You told Professor Jung that your health checkup went well, told Kaia that the two hundred dollar rent increase coming next year was something you still needed time to think about.
You’re prolonging it. Delaying it. Death is your dirty little secret. Well, was.
The evidence of that currently has his eyes trained on the road ahead, knuckles slightly pale against the steering wheel.
And that presents a problem.
As you approach the outskirts of campus, you break the silence. “Please don’t tell anyone,” you request.
Jay sighs. Resigned, like he expected this. “Does anyone know?”

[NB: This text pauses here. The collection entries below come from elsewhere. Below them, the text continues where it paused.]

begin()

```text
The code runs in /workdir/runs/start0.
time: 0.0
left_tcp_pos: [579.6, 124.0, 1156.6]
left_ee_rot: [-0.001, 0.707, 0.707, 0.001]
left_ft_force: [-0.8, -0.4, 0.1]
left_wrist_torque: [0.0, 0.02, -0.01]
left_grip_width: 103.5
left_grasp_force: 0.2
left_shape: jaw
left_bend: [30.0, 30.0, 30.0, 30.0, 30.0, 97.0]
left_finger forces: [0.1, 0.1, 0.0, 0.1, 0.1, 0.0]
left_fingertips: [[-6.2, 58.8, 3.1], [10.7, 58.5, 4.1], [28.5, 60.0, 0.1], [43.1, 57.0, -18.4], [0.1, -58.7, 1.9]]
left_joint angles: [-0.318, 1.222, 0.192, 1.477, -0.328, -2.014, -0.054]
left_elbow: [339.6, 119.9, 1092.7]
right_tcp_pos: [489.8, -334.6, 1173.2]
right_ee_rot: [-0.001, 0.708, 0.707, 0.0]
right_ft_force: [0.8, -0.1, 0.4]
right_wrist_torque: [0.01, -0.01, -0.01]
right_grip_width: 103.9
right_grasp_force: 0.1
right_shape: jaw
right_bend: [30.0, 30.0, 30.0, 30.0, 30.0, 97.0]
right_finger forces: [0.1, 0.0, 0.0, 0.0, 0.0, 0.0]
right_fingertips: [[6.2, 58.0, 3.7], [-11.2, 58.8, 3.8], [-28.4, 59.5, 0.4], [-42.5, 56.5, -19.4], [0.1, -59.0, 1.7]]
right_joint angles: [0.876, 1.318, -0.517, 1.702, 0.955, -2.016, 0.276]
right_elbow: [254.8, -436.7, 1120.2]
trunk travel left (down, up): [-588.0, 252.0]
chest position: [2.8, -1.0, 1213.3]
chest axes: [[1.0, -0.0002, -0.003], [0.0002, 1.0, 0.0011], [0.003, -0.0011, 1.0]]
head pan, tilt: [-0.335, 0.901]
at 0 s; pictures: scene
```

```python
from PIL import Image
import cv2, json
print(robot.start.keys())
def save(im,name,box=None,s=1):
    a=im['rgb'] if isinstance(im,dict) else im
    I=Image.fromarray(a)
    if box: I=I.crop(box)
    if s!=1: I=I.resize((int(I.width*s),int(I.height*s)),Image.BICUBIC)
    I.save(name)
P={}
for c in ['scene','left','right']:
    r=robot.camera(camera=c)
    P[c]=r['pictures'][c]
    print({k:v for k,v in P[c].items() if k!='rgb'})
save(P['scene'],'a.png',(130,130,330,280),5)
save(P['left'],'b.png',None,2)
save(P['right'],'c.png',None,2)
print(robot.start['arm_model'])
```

“No,” you shake your head.
“Your family?”
He already guessed in the hospital, but you confirm it again now. “I’ll tell them when the time’s right.”
“When it’s too late, you mean.” He’s stealing glances at you now. You school your features into something neutral as he does it again. Reads you like a damn open book. Predicts even the darkest of your plans with ease.
“It’s complicated,” you argue. You’re not sure why you feel the need to justify your choices to him.
“How so?” he presses.
You deflect. “It’s a long story.”
Jay won’t give it up. “I have time.”
You’re quick, too. “Yeah, well I don’t.”
He doesn’t get it at first. “What? What urgent plans could you possibly have on a Sunday afternoon?”
You’re silent for a moment, just giving him a look while you wait for the ill timed joke to sink in.
“Oh,” he finally says, slow on the uptake. And then he’s glaring. “That’s not funny.”
“I think it is.” You shrug.
“Do you really? Or is it just easier?”
That catches you off guard. “What?”
“It is easier,” he repeats, “to treat it all as some big joke? Something meaningless? To pretend like your life doesn’t matter to you, like none of this scares you?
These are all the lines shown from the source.